Armand W. Loranger, PhD
Purpose: Diagnose personality disorders using DSM-IV™ or ICD-10 criteria
Age: 18 yrs+
Admin: Individual or group
Time: Interview 1 to 2 hours; Screener 15 minutes
Qualification Level: B
The IPDE was developed within the Joint Programme for the Diagnosis and Classification of Mental Disorders of the World Health Organisation (WHO) and U.S. National Institutes of Health (NIH) and provides a uniform approach for assessing personality disorders for both the DSM-IVTM and the ICD-10 classification systems. The interview is the most widely used of its kind and is the only personality disorder interview based on worldwide field trials. The IPDE Manual contains the interview questions to assess either the 11 DSM-IV or the 10 ICD-10 personality disorders. The two IPDE modules (DSM-IV and ICD-10) contain both a self-administered screening questionnaire and a semistructured interview booklet with scoring materials.
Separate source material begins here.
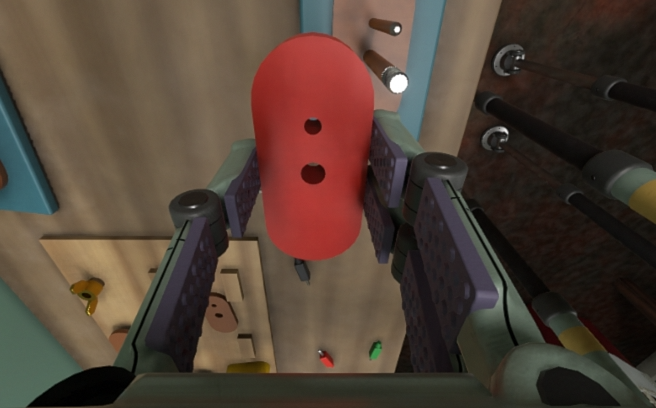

The IPDE Screening Questionnaire is a self-administered carbonless form that contains 77 DSM-IV or 59 ICD-10 items written at a 9 years of age reading level. The patient responds either True or False to each item and can complete the questionnaire in 15 minutes or less. The clinician can quickly score the questionnaire and identify those patients whose scores suggest the presence of a personality disorder. Then the IPDE clinical interview can be administered.
Results from the IPDE Interview allow the examiner to assign a definite, probable, or negative diagnosis for each personality disorder. The IPDE Interview questions are arranged in a format that provides the optimal balance between a spontaneous, natural clinical interview and the requirements of standardisation and objectivity. The questions are arranged in sections (e.g., Background Information, Work, Self, Interpersonal Relationships) with open-ended inquiries provided at the beginning of each section to enable a smooth transition from the previous section. For each IPDE Interview question, the corresponding personality disorder and the specific diagnostic criterion is identified with precise scoring guidelines. Also at least one criterion must have been present prior to age 25 years before that particular personality disorder can be diagnosed. The clinician records the scores for each response on the appropriate IPDE Answer Sheet.
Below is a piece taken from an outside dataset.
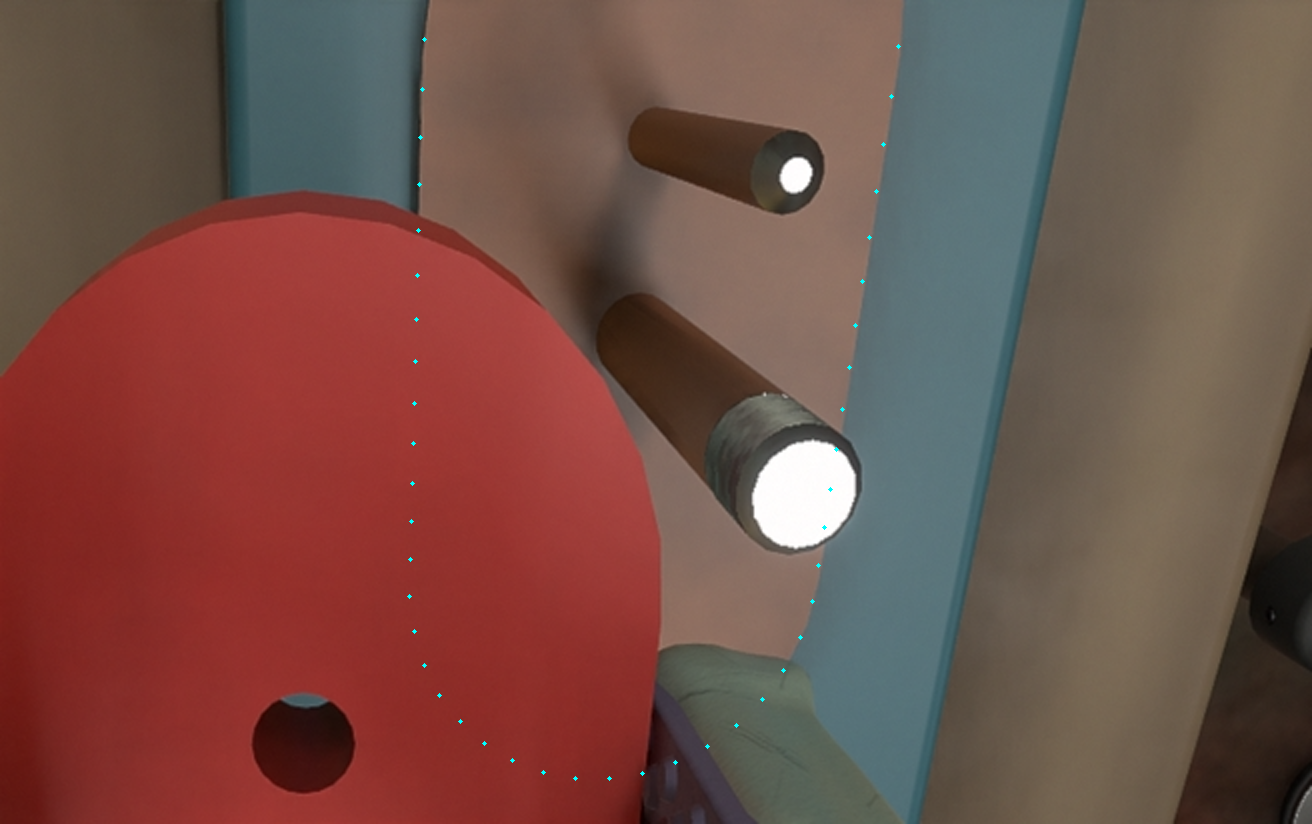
After the interview, the clinician transcribes the scores from the IPDE Answer Sheet to the appropriate Scoring Booklet. The 12-page Scoring Booklet contains a scoring page for each personality disorder. The cover page contains the personality disorder summary table with a confidence rating and diagnosis listed for each personality disorder and the Dimensional score profile. Dimensional scales provide scores on the traits underlying each of the categorical personality disorders, regardless of whether or not the patient has the disorder.
The IPDE has proven to be a user-friendly and clinically meaningful tool for clinicians throughout the international psychiatric community. It has demonstrated interrater reliability and temporal stability that is roughly similar to instruments used to diagnose psychoses, mood, anxiety, and substance use disorders.